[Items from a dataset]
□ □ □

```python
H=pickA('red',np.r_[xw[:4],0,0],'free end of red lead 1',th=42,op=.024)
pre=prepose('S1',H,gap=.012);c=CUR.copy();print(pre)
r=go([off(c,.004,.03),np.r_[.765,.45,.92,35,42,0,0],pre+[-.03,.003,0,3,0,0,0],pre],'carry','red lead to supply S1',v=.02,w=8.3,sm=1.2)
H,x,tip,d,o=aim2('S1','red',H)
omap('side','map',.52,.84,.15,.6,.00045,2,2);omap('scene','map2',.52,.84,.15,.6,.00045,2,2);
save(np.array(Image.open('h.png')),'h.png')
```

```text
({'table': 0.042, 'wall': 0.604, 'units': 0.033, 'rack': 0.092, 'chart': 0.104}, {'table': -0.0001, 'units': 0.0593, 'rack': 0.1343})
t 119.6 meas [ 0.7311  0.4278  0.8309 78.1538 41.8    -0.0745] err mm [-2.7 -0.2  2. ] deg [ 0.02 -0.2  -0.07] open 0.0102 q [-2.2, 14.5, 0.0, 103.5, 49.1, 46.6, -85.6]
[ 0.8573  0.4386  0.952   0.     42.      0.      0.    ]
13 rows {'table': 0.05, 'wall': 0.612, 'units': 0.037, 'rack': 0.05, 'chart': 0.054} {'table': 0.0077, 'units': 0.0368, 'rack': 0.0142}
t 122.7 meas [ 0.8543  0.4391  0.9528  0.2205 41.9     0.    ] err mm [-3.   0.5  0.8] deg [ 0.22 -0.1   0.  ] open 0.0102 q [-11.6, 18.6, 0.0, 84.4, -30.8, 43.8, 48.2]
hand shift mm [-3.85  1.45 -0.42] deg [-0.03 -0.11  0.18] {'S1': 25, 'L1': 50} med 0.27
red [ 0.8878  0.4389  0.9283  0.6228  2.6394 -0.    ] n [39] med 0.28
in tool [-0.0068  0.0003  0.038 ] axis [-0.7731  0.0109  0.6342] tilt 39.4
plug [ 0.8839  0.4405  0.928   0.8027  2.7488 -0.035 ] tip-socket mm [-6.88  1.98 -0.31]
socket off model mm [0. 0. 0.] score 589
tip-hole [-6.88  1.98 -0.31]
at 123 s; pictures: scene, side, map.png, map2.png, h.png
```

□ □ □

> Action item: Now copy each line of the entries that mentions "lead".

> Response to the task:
H=pickA('red',np.r_[xw[:4],0,0],'free end of red lead 1',th=42,op=.024)
r=go([off(c,.004,.03),np.r_[.765,.45,.92,35,42,0,0],pre+[-.03,.003,0,3,0,0,0],pre],'carry','red lead to supply S1',v=.02,w=8.3,sm=1.2)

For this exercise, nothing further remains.